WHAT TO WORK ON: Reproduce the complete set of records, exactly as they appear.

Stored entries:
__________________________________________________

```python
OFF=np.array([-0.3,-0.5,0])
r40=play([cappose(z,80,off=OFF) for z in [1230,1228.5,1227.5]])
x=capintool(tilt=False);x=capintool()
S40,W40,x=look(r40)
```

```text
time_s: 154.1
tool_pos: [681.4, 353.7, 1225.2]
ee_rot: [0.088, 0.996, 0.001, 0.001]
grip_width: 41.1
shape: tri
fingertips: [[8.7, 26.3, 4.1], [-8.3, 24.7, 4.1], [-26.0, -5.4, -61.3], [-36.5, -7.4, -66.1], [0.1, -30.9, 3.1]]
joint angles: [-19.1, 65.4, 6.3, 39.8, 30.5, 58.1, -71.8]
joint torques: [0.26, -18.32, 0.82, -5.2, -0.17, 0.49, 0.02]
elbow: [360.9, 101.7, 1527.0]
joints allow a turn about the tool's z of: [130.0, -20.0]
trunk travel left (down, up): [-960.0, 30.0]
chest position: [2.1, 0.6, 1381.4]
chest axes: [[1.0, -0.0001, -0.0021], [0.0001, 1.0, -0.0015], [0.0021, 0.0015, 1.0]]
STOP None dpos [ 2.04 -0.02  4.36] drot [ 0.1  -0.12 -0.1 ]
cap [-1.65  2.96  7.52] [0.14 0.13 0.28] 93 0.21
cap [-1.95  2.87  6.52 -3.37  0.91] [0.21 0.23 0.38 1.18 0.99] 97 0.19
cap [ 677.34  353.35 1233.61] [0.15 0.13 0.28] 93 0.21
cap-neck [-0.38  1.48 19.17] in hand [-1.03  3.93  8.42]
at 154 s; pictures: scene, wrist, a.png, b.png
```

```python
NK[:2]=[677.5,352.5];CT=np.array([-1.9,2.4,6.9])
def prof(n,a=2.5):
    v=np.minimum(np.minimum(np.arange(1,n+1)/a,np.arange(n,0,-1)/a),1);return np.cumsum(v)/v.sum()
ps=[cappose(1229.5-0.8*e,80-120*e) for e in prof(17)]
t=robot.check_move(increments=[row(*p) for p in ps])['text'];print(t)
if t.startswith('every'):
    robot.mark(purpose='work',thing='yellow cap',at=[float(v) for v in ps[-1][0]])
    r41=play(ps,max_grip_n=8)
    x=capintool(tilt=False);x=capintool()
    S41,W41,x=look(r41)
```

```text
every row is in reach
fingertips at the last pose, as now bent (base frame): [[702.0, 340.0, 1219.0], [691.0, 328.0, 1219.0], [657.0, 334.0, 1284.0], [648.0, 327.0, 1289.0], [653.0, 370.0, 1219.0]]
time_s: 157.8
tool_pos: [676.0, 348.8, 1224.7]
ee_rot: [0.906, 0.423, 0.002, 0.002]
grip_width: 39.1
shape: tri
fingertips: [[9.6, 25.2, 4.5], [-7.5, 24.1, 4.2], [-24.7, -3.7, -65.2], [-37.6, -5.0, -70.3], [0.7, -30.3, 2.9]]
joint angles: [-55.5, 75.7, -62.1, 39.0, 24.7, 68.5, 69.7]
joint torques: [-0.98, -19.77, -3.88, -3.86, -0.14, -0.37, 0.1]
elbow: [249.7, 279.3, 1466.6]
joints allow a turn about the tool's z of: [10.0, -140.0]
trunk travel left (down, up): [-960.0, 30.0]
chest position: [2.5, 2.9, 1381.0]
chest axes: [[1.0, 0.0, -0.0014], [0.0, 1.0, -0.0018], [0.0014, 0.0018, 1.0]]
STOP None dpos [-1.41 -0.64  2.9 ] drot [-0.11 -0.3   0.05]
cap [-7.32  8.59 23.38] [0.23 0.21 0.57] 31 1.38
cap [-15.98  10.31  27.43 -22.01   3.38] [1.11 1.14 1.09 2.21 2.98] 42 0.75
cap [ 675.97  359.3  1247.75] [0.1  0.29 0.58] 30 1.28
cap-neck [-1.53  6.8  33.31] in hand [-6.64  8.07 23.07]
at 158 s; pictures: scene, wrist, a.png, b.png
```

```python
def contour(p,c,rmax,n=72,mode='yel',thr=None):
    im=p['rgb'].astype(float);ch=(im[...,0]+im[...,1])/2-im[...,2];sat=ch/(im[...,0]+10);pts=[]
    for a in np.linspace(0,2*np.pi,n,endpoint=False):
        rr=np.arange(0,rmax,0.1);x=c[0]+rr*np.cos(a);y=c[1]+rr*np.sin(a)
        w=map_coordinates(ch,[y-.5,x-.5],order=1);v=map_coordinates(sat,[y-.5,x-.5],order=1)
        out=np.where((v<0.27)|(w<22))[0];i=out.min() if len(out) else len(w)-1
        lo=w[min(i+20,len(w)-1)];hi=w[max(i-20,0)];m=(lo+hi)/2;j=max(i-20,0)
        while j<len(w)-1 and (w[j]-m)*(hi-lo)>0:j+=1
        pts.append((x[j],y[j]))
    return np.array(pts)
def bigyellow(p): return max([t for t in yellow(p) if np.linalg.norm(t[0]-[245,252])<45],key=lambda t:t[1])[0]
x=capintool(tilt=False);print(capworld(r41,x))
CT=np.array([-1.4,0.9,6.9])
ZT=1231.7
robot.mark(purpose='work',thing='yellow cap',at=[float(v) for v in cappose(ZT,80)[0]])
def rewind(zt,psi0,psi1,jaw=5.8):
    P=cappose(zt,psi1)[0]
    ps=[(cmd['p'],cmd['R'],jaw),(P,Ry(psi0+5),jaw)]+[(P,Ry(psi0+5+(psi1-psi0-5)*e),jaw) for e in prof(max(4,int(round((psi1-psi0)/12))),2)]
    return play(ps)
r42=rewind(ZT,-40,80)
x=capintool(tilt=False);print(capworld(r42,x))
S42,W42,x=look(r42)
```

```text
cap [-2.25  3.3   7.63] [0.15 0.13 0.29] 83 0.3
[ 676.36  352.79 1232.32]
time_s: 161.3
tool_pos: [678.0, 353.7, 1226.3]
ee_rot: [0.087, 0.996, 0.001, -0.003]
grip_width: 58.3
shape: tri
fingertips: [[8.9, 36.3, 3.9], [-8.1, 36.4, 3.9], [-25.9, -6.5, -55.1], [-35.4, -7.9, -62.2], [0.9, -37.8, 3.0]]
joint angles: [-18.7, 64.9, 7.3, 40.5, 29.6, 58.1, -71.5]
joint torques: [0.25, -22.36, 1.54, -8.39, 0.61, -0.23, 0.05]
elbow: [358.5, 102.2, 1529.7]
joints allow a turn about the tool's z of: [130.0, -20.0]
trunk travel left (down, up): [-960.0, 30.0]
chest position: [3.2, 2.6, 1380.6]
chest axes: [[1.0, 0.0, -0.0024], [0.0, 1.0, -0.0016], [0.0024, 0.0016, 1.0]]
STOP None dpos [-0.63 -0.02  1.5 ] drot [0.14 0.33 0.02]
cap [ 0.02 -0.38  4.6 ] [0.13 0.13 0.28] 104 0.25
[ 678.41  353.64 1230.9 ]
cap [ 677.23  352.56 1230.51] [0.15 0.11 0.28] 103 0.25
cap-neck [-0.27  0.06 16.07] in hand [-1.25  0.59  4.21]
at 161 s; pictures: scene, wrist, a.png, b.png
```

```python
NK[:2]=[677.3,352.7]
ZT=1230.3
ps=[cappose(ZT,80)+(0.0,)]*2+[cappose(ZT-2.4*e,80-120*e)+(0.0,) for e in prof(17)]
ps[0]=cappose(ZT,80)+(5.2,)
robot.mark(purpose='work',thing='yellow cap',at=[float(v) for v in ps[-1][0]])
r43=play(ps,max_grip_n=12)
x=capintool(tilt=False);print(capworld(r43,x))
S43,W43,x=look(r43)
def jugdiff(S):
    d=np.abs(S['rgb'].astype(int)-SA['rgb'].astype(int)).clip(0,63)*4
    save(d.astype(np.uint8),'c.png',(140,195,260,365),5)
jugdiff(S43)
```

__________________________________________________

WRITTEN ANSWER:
```python
OFF=np.array([-0.3,-0.5,0])
r40=play([cappose(z,80,off=OFF) for z in [1230,1228.5,1227.5]])
x=capintool(tilt=False);x=capintool()
S40,W40,x=look(r40)
```

```text
time_s: 154.1
tool_pos: [681.4, 353.7, 1225.2]
ee_rot: [0.088, 0.996, 0.001, 0.001]
grip_width: 41.1
shape: tri
fingertips: [[8.7, 26.3, 4.1], [-8.3, 24.7, 4.1], [-26.0, -5.4, -61.3], [-36.5, -7.4, -66.1], [0.1, -30.9, 3.1]]
joint angles: [-19.1, 65.4, 6.3, 39.8, 30.5, 58.1, -71.8]
joint torques: [0.26, -18.32, 0.82, -5.2, -0.17, 0.49, 0.02]
elbow: [360.9, 101.7, 1527.0]
joints allow a turn about the tool's z of: [130.0, -20.0]
trunk travel left (down, up): [-960.0, 30.0]
chest position: [2.1, 0.6, 1381.4]
chest axes: [[1.0, -0.0001, -0.0021], [0.0001, 1.0, -0.0015], [0.0021, 0.0015, 1.0]]
STOP None dpos [ 2.04 -0.02  4.36] drot [ 0.1  -0.12 -0.1 ]
cap [-1.65  2.96  7.52] [0.14 0.13 0.28] 93 0.21
cap [-1.95  2.87  6.52 -3.37  0.91] [0.21 0.23 0.38 1.18 0.99] 97 0.19
cap [ 677.34  353.35 1233.61] [0.15 0.13 0.28] 93 0.21
cap-neck [-0.38  1.48 19.17] in hand [-1.03  3.93  8.42]
at 154 s; pictures: scene, wrist, a.png, b.png
```

```python
NK[:2]=[677.5,352.5];CT=np.array([-1.9,2.4,6.9])
def prof(n,a=2.5):
    v=np.minimum(np.minimum(np.arange(1,n+1)/a,np.arange(n,0,-1)/a),1);return np.cumsum(v)/v.sum()
ps=[cappose(1229.5-0.8*e,80-120*e) for e in prof(17)]
t=robot.check_move(increments=[row(*p) for p in ps])['text'];print(t)
if t.startswith('every'):
    robot.mark(purpose='work',thing='yellow cap',at=[float(v) for v in ps[-1][0]])
    r41=play(ps,max_grip_n=8)
    x=capintool(tilt=False);x=capintool()
    S41,W41,x=look(r41)
```

```text
every row is in reach
fingertips at the last pose, as now bent (base frame): [[702.0, 340.0, 1219.0], [691.0, 328.0, 1219.0], [657.0, 334.0, 1284.0], [648.0, 327.0, 1289.0], [653.0, 370.0, 1219.0]]
time_s: 157.8
tool_pos: [676.0, 348.8, 1224.7]
ee_rot: [0.906, 0.423, 0.002, 0.002]
grip_width: 39.1
shape: tri
fingertips: [[9.6, 25.2, 4.5], [-7.5, 24.1, 4.2], [-24.7, -3.7, -65.2], [-37.6, -5.0, -70.3], [0.7, -30.3, 2.9]]
joint angles: [-55.5, 75.7, -62.1, 39.0, 24.7, 68.5, 69.7]
joint torques: [-0.98, -19.77, -3.88, -3.86, -0.14, -0.37, 0.1]
elbow: [249.7, 279.3, 1466.6]
joints allow a turn about the tool's z of: [10.0, -140.0]
trunk travel left (down, up): [-960.0, 30.0]
chest position: [2.5, 2.9, 1381.0]
chest axes: [[1.0, 0.0, -0.0014], [0.0, 1.0, -0.0018], [0.0014, 0.0018, 1.0]]
STOP None dpos [-1.41 -0.64  2.9 ] drot [-0.11 -0.3   0.05]
cap [-7.32  8.59 23.38] [0.23 0.21 0.57] 31 1.38
cap [-15.98  10.31  27.43 -22.01   3.38] [1.11 1.14 1.09 2.21 2.98] 42 0.75
cap [ 675.97  359.3  1247.75] [0.1  0.29 0.58] 30 1.28
cap-neck [-1.53  6.8  33.31] in hand [-6.64  8.07 23.07]
at 158 s; pictures: scene, wrist, a.png, b.png
```

```python
def contour(p,c,rmax,n=72,mode='yel',thr=None):
    im=p['rgb'].astype(float);ch=(im[...,0]+im[...,1])/2-im[...,2];sat=ch/(im[...,0]+10);pts=[]
    for a in np.linspace(0,2*np.pi,n,endpoint=False):
        rr=np.arange(0,rmax,0.1);x=c[0]+rr*np.cos(a);y=c[1]+rr*np.sin(a)
        w=map_coordinates(ch,[y-.5,x-.5],order=1);v=map_coordinates(sat,[y-.5,x-.5],order=1)
        out=np.where((v<0.27)|(w<22))[0];i=out.min() if len(out) else len(w)-1
        lo=w[min(i+20,len(w)-1)];hi=w[max(i-20,0)];m=(lo+hi)/2;j=max(i-20,0)
        while j<len(w)-1 and (w[j]-m)*(hi-lo)>0:j+=1
        pts.append((x[j],y[j]))
    return np.array(pts)
def bigyellow(p): return max([t for t in yellow(p) if np.linalg.norm(t[0]-[245,252])<45],key=lambda t:t[1])[0]
x=capintool(tilt=False);print(capworld(r41,x))
CT=np.array([-1.4,0.9,6.9])
ZT=1231.7
robot.mark(purpose='work',thing='yellow cap',at=[float(v) for v in cappose(ZT,80)[0]])
def rewind(zt,psi0,psi1,jaw=5.8):
    P=cappose(zt,psi1)[0]
    ps=[(cmd['p'],cmd['R'],jaw),(P,Ry(psi0+5),jaw)]+[(P,Ry(psi0+5+(psi1-psi0-5)*e),jaw) for e in prof(max(4,int(round((psi1-psi0)/12))),2)]
    return play(ps)
r42=rewind(ZT,-40,80)
x=capintool(tilt=False);print(capworld(r42,x))
S42,W42,x=look(r42)
```

```text
cap [-2.25  3.3   7.63] [0.15 0.13 0.29] 83 0.3
[ 676.36  352.79 1232.32]
time_s: 161.3
tool_pos: [678.0, 353.7, 1226.3]
ee_rot: [0.087, 0.996, 0.001, -0.003]
grip_width: 58.3
shape: tri
fingertips: [[8.9, 36.3, 3.9], [-8.1, 36.4, 3.9], [-25.9, -6.5, -55.1], [-35.4, -7.9, -62.2], [0.9, -37.8, 3.0]]
joint angles: [-18.7, 64.9, 7.3, 40.5, 29.6, 58.1, -71.5]
joint torques: [0.25, -22.36, 1.54, -8.39, 0.61, -0.23, 0.05]
elbow: [358.5, 102.2, 1529.7]
joints allow a turn about the tool's z of: [130.0, -20.0]
trunk travel left (down, up): [-960.0, 30.0]
chest position: [3.2, 2.6, 1380.6]
chest axes: [[1.0, 0.0, -0.0024], [0.0, 1.0, -0.0016], [0.0024, 0.0016, 1.0]]
STOP None dpos [-0.63 -0.02  1.5 ] drot [0.14 0.33 0.02]
cap [ 0.02 -0.38  4.6 ] [0.13 0.13 0.28] 104 0.25
[ 678.41  353.64 1230.9 ]
cap [ 677.23  352.56 1230.51] [0.15 0.11 0.28] 103 0.25
cap-neck [-0.27  0.06 16.07] in hand [-1.25  0.59  4.21]
at 161 s; pictures: scene, wrist, a.png, b.png
```

```python
NK[:2]=[677.3,352.7]
ZT=1230.3
ps=[cappose(ZT,80)+(0.0,)]*2+[cappose(ZT-2.4*e,80-120*e)+(0.0,) for e in prof(17)]
ps[0]=cappose(ZT,80)+(5.2,)
robot.mark(purpose='work',thing='yellow cap',at=[float(v) for v in ps[-1][0]])
r43=play(ps,max_grip_n=12)
x=capintool(tilt=False);print(capworld(r43,x))
S43,W43,x=look(r43)
def jugdiff(S):
    d=np.abs(S['rgb'].astype(int)-SA['rgb'].astype(int)).clip(0,63)*4
    save(d.astype(np.uint8),'c.png',(140,195,260,365),5)
jugdiff(S43)
```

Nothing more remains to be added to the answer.